Für uns Kliniker und Praktiker sind vor allem die langfristige Vorhersagbarkeit und die klinische Stabilität aus funktioneller und ästhetischer Sicht ein notwendiges Entwicklungsfeld. Hier wünsche ich mir eine engere Verzahnung von Hochschule und Praxis.

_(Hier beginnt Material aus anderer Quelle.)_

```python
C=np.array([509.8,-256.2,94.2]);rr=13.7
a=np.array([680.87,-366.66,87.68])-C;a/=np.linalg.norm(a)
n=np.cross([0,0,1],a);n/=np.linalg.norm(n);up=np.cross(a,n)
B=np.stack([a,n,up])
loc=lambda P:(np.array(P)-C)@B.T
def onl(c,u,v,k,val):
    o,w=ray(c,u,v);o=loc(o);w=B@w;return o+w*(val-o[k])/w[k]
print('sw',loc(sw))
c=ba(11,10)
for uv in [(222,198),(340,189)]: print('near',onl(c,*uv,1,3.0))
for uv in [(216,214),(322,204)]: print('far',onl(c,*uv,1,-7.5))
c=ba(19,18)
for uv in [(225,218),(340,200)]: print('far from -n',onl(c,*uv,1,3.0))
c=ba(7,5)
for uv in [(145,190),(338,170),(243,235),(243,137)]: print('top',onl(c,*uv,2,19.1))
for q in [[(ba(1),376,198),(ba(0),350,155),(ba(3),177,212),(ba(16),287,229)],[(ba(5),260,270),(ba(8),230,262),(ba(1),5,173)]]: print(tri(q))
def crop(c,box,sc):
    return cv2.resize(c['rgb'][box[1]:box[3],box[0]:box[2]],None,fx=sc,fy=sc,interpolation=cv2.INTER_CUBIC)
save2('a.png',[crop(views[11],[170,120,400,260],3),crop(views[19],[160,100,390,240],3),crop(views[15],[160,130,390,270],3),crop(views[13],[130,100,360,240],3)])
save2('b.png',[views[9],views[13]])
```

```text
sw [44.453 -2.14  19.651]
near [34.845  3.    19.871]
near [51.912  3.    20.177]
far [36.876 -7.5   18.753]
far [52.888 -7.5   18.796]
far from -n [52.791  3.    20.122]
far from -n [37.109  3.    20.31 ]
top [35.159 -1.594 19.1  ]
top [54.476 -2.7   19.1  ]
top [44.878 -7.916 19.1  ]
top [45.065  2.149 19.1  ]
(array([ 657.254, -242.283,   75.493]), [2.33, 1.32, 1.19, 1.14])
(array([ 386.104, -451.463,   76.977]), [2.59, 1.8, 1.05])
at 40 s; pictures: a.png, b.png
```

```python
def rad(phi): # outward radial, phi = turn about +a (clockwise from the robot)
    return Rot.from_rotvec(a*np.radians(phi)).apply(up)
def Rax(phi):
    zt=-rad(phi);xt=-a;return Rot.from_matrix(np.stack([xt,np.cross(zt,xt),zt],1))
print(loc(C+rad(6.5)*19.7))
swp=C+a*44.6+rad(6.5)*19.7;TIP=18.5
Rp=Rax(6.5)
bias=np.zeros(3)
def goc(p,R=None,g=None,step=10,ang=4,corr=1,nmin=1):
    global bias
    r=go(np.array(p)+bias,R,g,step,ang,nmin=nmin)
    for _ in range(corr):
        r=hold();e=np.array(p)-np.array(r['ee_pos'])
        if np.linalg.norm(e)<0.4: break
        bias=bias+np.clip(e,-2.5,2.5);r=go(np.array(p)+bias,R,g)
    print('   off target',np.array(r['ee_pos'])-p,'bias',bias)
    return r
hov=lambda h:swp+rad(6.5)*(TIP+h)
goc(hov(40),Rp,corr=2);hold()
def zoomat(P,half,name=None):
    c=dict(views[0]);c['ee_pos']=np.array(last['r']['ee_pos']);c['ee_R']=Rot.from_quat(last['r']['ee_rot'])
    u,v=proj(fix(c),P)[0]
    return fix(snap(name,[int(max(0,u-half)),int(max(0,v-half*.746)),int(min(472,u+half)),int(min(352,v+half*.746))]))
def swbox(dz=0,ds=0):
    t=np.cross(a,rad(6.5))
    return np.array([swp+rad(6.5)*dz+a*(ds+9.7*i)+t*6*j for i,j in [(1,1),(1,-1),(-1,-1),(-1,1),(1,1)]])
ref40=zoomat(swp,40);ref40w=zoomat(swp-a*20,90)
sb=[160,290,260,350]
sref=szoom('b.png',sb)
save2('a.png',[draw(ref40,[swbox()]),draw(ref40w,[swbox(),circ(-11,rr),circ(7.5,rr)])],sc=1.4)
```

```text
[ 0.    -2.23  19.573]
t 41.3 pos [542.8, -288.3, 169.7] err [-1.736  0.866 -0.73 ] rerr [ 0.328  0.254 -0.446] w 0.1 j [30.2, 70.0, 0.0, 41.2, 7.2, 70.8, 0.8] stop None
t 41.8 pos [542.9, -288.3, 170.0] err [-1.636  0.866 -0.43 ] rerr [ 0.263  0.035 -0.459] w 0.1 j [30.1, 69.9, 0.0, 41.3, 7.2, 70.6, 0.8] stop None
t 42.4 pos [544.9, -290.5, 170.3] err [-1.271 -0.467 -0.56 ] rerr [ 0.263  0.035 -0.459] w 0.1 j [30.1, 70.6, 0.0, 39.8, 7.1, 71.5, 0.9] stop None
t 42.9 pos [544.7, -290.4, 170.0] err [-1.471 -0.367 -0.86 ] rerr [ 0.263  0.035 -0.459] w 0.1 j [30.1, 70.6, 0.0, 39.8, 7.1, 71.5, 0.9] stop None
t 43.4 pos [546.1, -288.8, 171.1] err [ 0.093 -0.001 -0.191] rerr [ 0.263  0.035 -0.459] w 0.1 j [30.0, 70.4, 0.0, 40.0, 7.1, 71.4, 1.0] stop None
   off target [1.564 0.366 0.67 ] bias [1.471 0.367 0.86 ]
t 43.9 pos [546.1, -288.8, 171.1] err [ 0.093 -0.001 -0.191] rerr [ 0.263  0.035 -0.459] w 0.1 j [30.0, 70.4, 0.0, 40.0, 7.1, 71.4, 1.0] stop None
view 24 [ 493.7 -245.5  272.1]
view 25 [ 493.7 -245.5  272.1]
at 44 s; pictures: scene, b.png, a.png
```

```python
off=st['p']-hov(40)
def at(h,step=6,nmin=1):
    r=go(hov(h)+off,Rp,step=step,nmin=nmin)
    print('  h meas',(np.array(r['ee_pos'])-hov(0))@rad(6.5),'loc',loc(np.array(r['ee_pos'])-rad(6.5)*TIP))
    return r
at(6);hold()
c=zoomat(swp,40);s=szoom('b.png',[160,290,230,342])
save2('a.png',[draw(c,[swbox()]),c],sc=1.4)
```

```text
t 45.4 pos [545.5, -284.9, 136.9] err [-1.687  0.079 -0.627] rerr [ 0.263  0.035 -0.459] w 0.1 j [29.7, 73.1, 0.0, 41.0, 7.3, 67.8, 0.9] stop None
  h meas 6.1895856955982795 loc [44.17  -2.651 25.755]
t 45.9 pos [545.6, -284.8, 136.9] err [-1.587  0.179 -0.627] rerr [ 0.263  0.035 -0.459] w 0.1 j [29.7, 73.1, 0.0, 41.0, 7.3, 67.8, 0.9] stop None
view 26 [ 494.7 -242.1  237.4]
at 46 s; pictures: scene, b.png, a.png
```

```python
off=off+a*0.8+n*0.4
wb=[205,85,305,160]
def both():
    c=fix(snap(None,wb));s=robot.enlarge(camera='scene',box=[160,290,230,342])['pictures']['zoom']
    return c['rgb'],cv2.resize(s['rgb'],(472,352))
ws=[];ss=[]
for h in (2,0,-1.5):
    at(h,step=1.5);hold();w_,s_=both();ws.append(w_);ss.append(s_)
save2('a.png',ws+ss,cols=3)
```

Was erwarten Sie von der Industrie?

Von See: Nachdem die Oberflächenbeschichtung von Implantaten mit Wachstumsfaktoren oder anderen bioaktiven Stoffen aus meiner persönlichen Sicht wenig Potenzial bietet, ist darüber nachzudenken, welche Möglichkeiten der schnelleren und sichereren Osseointegration denkbar und realisierbar sind. Dabei wären Verfahren zu erproben, die eine höhere mechanische Belastung bei der Sofortimplantation ermöglichen.

Zusammenfassung

  • Eine gute Implantat-Abutment-Verbindung lässt sich in jeder Regio bei jeder Indikation verwenden.
  • Die mittlere konische Verbindung profitiert von den günstigen Eigenschaften der Flachverbindung und den Vorteilen der stark konischen Verbindung.
  • Selbstschneidende Implantate liegen im Trend und werden sich langfristig durchsetzen. Sie können in weichem Knochen die Primärstabilität erhöhen. Ideal wäre ein Implantat mit einem Gewindedesign für die häufigsten Indikationen.
  • Ein Gewindedesign sollte sich möglichst an den Anforderungen des Knochens orientieren. Bionische Gewindestrukturen reduzieren die Knochenbeanspruchung um 30 Prozent.
  • Aktuelle Studien zum Knochenremodeling nehmen vor allem Bezug auf den Mikrospalt und die biologische Breite und lassen die biomechanische Knochenbeanspruchung außer Acht. Das birgt die Gefahr von Fehlinterpretationen der Studienergebnisse.
  • Langfristig werden sich nur Implantate durchsetzen, die sowohl die Sofortimplantation als auch das zweizeitige Vorgehen erlauben.
  • Durchmesserreduzierte Implantate sind eine große Herausforderung für ein zweiteiliges System. Es kommen nur Flachverbindungen infrage. Das Gewindedesign sollte nach bionischen Gesichtspunkten gestaltet sein, um Kerbspannungen zu vermeiden.
  • Die Entwicklung der Zirkonimplantate ist enorm fortgeschritten. Der echte Durchbruch lässt noch auf sich warten.

Die Experten

Dr. Stefan Günther
studierte Zahnheilkunde in Münster und ist seit 2010 in der Zahnklinik Essen am Elisabethkrankenhaus tätig. Seit 2013 fungiert der Oralchirurg dort auch als Gesellschafter und Fortbildungsreferent. Er ist Referenzanwender verschiedener Implantatsysteme und seit 2006 als Autor und Referent aktiv.
Kontakt: stefan.guenther@zahnklinik-essen.de

Dr. Dr. Philipp Streckbein
ist Oberarzt der Klinik und Poliklinik für Mund-, Kiefer- und Gesichtschirurgie der Universität in Gießen. Gemeinsam mit seinem Vater ist er zusätzlich im Institut für zahnärztliche Implantologie in Limburg tätig. Seine klinischen und wissenschaftlichen Schwerpunkte liegen in der Dysgnathiechirurgie und der Implantologie.
Kontakt: anmeldung@izi-online.de

Dr. Dr. Roland Streckbein
Der ehemalige Präsident der Deutschen Gesellschaft für Implantologie (DGI) ist seit 1978 in Limburg niedergelassen. Seit 1999 entwickelt er mit dem Institut für zahnärztliche Implantologie Instrumente und Implantate, die auch bei schwierigen Kieferverhältnissen eine sichere Implantatversorgung ermöglichen.
Kontakt: anmeldung@izi-online.de

PD Dr. Constantin von See
studierte Zahnmedizin in Göttingen und ist seit 2008 Wissenschaftlicher Mitarbeiter der Medizinischen Hochschule Hannover. Seit 2008 veröffentlichte er mehr als 50 wissenschaftliche Publikationen und ist national und international als Referent tätig. An der Hamburger Zahnklinik MEDECO leitet er das Fortbildungszentrum.
Kontakt: zhha@medeco.de

Dr. Philip Abramowski M.SC.
studierte Zahnmedizin in Bonn und ist seit 2005 in der Zahnklinik des Elisabethkrankenhauses Essen AG tätig, seit 2008 als Gesellschafter. Er ist Referenzanwender verschiedener Implantatsysteme und engagiert sich in der zahnärztlichen implantologischen Fortbildung.
Kontakt: info@zahnklinik-essen.de

Prof. Dr.-Ing. Matthias Flach
studierte theoretischen Maschinenbau in Siegen und promovierte auf dem Gebiet der Lebensdauer von Schienenfahrzeugen. Seit 2003 hat er eine Professur an der Hochschule Koblenz im Fachbereich Ingenieurwesen für Mechanik und Mechatronik inne. Unter anderem untersucht er die Knochenbeanspruchung um Zahnimplantate.